Que voulez-vous répondre à une telle
évidence croisée d’un tel paradoxe. Je restais rêveur en rangeant ma monnaie,
quatre-vingt centimes sur les deux euros que je lui avais délivrés, et je
sortais, tout absorbé, de la maison de la presse, manquant rater la sortie et
me retrouver accroché dans un présentoir à cartes postales. Ce fut une voix
familière qui me sortit de la stupeur où je me trouvais plongé suite à ce que
je venais d’entendre. Cette voix, bien sûr, vous la reconnaîtriez vous aussi,
c’est la voix grêle quoiqu’impérieuse de mon savant ami le professeur Papillon.
« Attention à la marche ! » me lançait-il sur un ton angoissé.
« Ah, professeur, quelle joie de vous voir ici, proférai-je, mais pourquoi
ce thon angoissé ? » « Si mon thon est angoissé, c’est qu’il se
ronge les foies de morue » répondit-il sèchement, ce qui est un comble,
piscicolement parlant.
Mon ami Papillon est un spécialiste, entre
autres spécialités, des espèces marines et je ne poussai pas la conversation
plus loin à ce sujet. Mais je tenais à savoir quel bon vent l’avait amené à
venir me rencontrer dans notre beau sud-ouest malgré les quelques bourrasques
dont se plaignait cette bonne Sara. « C’est une histoire à la fois très
simple et très compliquée » me répondit-il incontinent, si j’ose dire car
il n’a nul besoin de protections masculines discrètes. Et de m’expliquer qu’il
avait reçu une invitation de la présidence de la République à participer au
débat entre le président et les intellectuels. Fort flatté d’être taxé
d’intellectualisme, le professeur fit l’acquisition d’une chemise neuve et d’un
nœud éponyme afin de pouvoir se présenter honnêtement devant le premier homme
de France. Comme il est homme à toujours avoir un avis sur tout et même –principalement,
dirais-je- sur n’importe quoi, il pensait bien pouvoir se présenter sans avoir
préparé quelque intervention. Mais arrivé à la porte de l’Elysée, il constata
avec effroi qu’il n’avait pas pris le carton nominatif d’invitation et qu’à la
place il se présentait avec sa carte de fidélité du pizzaiolo Bruno de la place
Pouquet’s. Fort dépité, il s’en allait traînant ses guêtres le long de la rue
du Faubourg St Honoré lorsqu’il fut abordé par un sinistre de l’intérieur qui
partait faire la tournée des trouducs et qui l’invita à monter dans sa Zoé de
service. La soirée fut longue car le sinistre avait la langue bien pendue mais elle
fut instructive pour le professeur qui ne regretta point le monologue
présidentiel avec les intellectuels. En effet, le personnel politique nage en
eaux plus troubles que les grands mammifères marins et il est toujours
instructif, selon lui, d’analyser ce que l’on ne voit qu’à moitié car ainsi il
en reste donc encore à voir pour les autres jours.

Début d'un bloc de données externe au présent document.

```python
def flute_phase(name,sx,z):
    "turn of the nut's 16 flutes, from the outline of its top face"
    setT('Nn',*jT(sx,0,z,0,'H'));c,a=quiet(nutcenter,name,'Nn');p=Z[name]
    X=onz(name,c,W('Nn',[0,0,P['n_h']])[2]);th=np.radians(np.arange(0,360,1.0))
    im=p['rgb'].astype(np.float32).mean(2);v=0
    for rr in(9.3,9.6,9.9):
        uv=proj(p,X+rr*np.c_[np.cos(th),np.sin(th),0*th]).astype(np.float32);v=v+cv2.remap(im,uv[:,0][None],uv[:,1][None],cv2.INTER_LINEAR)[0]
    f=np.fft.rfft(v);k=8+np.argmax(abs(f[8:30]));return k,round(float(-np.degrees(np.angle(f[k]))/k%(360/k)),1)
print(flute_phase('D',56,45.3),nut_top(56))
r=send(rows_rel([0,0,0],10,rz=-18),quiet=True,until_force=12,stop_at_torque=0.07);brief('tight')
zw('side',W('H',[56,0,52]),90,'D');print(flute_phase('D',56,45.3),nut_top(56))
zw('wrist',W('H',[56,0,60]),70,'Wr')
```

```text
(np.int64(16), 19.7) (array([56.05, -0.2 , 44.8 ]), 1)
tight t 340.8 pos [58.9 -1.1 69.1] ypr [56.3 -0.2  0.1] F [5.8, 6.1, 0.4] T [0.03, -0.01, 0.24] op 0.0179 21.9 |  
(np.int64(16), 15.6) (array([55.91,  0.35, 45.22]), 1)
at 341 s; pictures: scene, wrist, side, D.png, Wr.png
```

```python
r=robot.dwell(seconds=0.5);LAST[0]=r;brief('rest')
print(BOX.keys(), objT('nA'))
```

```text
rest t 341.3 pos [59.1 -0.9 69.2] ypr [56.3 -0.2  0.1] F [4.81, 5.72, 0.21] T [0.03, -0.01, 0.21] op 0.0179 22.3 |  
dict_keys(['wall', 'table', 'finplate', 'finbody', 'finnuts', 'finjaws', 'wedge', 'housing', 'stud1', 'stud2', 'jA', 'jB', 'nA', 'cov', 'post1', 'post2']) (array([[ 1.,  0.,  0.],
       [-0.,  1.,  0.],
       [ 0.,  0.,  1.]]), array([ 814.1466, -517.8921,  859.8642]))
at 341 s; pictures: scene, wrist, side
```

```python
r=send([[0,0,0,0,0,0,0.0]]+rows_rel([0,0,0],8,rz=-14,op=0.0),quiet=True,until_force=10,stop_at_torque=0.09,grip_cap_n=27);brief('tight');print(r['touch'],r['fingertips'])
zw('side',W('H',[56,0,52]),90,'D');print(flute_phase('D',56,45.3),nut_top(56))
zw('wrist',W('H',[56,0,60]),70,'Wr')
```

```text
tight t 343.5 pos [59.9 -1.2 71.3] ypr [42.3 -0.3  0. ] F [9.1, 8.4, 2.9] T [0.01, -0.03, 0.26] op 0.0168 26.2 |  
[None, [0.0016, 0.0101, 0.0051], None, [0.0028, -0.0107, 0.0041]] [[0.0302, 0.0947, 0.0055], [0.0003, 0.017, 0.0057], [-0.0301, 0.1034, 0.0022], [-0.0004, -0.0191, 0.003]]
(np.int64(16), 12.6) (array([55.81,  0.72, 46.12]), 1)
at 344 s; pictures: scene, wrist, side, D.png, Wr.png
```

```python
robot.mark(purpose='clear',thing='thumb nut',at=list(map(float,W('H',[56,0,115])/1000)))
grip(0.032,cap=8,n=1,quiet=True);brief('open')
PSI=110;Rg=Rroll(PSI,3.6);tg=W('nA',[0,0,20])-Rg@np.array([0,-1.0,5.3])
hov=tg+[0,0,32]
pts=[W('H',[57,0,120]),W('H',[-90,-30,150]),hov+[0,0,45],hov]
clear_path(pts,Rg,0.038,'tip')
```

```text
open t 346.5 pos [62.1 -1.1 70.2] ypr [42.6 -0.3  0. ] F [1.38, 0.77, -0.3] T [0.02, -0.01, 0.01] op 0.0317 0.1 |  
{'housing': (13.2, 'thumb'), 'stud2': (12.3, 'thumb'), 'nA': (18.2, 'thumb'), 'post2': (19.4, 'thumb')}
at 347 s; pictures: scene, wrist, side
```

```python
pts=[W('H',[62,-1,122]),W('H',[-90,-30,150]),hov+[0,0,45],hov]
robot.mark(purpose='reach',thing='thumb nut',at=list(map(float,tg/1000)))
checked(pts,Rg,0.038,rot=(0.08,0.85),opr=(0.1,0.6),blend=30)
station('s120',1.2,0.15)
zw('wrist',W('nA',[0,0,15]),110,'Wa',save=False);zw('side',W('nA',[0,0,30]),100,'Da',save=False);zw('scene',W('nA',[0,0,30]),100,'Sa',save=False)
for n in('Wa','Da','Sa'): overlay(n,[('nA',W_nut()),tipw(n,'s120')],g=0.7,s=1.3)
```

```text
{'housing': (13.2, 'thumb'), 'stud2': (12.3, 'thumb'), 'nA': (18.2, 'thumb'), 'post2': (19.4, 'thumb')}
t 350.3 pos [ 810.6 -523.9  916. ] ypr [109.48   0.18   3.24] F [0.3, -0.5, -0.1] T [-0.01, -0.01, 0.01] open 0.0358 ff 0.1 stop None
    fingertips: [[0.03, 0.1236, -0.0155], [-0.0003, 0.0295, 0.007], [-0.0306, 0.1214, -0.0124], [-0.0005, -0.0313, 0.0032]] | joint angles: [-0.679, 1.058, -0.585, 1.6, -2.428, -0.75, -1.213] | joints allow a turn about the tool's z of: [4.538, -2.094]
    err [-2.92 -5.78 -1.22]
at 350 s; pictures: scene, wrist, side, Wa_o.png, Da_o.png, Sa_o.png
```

Le professeur termina la soirée seul et à
pied car il avait perdu le sinistre, trop occupé par ses affaires de cœur. Et,
de fil en aiguille, il arriva ainsi devant le bureau de tabac dont je sortais.
On voit par-là que, quand les intellectuels
se rassemblent à l’Elysée, les grands esprits se rencontrent dans la rue.